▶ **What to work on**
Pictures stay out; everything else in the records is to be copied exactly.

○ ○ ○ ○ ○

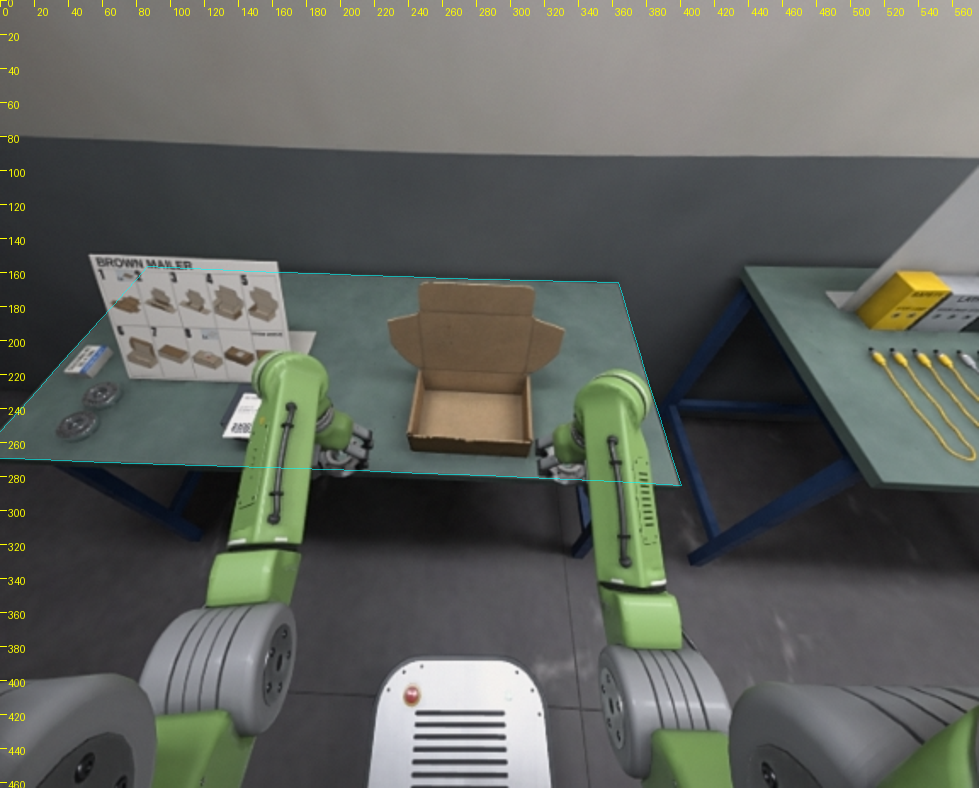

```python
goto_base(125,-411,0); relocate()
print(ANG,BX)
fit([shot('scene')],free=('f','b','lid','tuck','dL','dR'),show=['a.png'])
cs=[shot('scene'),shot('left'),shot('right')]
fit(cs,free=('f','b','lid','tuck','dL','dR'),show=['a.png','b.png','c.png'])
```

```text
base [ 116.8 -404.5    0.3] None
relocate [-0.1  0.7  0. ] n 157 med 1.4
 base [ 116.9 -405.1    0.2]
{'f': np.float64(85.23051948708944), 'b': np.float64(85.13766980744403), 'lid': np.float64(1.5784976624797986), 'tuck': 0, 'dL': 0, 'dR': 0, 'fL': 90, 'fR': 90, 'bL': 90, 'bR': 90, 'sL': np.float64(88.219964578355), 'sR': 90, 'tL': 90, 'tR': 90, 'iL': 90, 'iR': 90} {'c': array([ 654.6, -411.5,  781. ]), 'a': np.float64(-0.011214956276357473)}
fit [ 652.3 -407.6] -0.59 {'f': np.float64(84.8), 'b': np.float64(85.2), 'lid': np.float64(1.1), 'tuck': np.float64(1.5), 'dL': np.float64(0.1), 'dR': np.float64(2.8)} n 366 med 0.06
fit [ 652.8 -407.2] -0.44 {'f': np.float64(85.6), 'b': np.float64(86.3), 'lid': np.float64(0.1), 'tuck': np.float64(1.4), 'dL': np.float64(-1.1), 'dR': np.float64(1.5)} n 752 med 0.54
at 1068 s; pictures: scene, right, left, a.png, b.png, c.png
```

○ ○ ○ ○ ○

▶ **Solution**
```python
goto_base(125,-411,0); relocate()
print(ANG,BX)
fit([shot('scene')],free=('f','b','lid','tuck','dL','dR'),show=['a.png'])
cs=[shot('scene'),shot('left'),shot('right')]
fit(cs,free=('f','b','lid','tuck','dL','dR'),show=['a.png','b.png','c.png'])
```

```text
base [ 116.8 -404.5    0.3] None
relocate [-0.1  0.7  0. ] n 157 med 1.4
 base [ 116.9 -405.1    0.2]
{'f': np.float64(85.23051948708944), 'b': np.float64(85.13766980744403), 'lid': np.float64(1.5784976624797986), 'tuck': 0, 'dL': 0, 'dR': 0, 'fL': 90, 'fR': 90, 'bL': 90, 'bR': 90, 'sL': np.float64(88.219964578355), 'sR': 90, 'tL': 90, 'tR': 90, 'iL': 90, 'iR': 90} {'c': array([ 654.6, -411.5,  781. ]), 'a': np.float64(-0.011214956276357473)}
fit [ 652.3 -407.6] -0.59 {'f': np.float64(84.8), 'b': np.float64(85.2), 'lid': np.float64(1.1), 'tuck': np.float64(1.5), 'dL': np.float64(0.1), 'dR': np.float64(2.8)} n 366 med 0.06
fit [ 652.8 -407.2] -0.44 {'f': np.float64(85.6), 'b': np.float64(86.3), 'lid': np.float64(0.1), 'tuck': np.float64(1.4), 'dL': np.float64(-1.1), 'dR': np.float64(1.5)} n 752 med 0.54
at 1068 s; pictures: scene, right, left, a.png, b.png, c.png
```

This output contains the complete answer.